Les habitants du groupement de Kalonge plaident pour le renforcement urgent du système d’approvisionnement en eau potable, devenu aujourd’hui une priorité humanitaire, sanitaire et sécuritaire. Message lancé à l’issue d’une séance officielle de restitution du diagnostic communautaire organisée par le mouvement Action Sociale pour l’Intégration et la Protection des Personnes Défavorisées.
À en croire THEOPHILE NYAKARALE, responsable de cette structure citoyenne, plus de 200 écoles, des hôpitaux et centres de santé fonctionnent sans accès à l’eau potable, une situation qui met en danger des vies humaines.
Pour lui, malgré que le territoire de Kalehe soit doté d’importantes ressources hydriques naturelles, la population est contrainte de consommer une eau insalubre, avec de lourdes conséquences sanitaires, notamment les maladies d’origine hydrique.
À ceci s’ajoute la médiocrité de la qualité des soins, ce qui expose les patients à des risques accrus d’infections et à l’augmentation du taux de mortalité dans des structures sanitaires.
Notre source ajoute qu’au quotidien, les femmes et enfants parcourent plusieurs kilomètres pour s’approvisionner en eau, dans un contexte d’insécurité persistante, une situation qui accentue leur vulnérabilité aux violences basées sur le genre et aux violations des droits humains.

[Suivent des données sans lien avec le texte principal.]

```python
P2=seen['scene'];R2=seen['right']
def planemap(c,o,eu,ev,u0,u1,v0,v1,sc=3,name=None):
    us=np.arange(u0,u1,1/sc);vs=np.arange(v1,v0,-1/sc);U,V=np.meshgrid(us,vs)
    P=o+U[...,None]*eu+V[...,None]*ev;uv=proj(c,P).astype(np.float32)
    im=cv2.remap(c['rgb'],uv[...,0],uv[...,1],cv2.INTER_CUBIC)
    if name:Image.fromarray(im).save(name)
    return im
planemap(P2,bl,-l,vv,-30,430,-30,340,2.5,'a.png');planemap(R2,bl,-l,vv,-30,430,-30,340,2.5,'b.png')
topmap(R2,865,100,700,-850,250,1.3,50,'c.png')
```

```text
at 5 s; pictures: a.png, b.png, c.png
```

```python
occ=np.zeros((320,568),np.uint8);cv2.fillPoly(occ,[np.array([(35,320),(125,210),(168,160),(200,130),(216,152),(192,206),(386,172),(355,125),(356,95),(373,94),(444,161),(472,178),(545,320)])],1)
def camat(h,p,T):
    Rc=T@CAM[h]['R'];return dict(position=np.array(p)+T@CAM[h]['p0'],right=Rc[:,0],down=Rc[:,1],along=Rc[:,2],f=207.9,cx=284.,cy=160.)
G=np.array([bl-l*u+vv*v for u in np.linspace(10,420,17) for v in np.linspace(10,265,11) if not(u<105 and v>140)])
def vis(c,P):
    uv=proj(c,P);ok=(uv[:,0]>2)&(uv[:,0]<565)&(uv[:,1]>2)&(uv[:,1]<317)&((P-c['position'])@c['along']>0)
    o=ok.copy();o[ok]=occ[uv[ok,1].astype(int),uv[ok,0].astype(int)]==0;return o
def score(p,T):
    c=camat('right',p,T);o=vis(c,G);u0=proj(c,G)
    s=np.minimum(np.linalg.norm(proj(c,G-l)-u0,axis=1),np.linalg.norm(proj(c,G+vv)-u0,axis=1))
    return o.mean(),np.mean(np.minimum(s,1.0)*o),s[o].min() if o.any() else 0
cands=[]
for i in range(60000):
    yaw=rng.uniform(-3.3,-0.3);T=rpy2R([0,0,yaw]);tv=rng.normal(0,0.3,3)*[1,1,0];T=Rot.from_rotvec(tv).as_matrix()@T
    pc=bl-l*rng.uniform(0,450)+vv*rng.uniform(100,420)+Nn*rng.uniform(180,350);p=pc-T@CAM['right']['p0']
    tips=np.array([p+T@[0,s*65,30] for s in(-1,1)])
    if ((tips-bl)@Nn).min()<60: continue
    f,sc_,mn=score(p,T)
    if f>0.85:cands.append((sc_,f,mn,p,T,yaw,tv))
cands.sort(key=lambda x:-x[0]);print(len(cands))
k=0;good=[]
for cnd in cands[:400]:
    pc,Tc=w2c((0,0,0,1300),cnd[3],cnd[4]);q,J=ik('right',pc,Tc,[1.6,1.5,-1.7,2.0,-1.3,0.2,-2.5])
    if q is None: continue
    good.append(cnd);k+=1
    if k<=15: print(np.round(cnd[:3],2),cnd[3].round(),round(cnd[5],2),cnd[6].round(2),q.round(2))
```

Celui-ci plaide pour la mise en place d’un système moderne d’adduction d’eau potable, capable de desservir durablement les ménages, les établissements scolaires et les structures sanitaires.
Notre source recommande par ailleurs, à court terme, des mesures transitoires telles que la chloration, la filtration domestique et la sensibilisation communautaire afin de réduire les risques sanitaires liés à la consommation d’eau contaminée.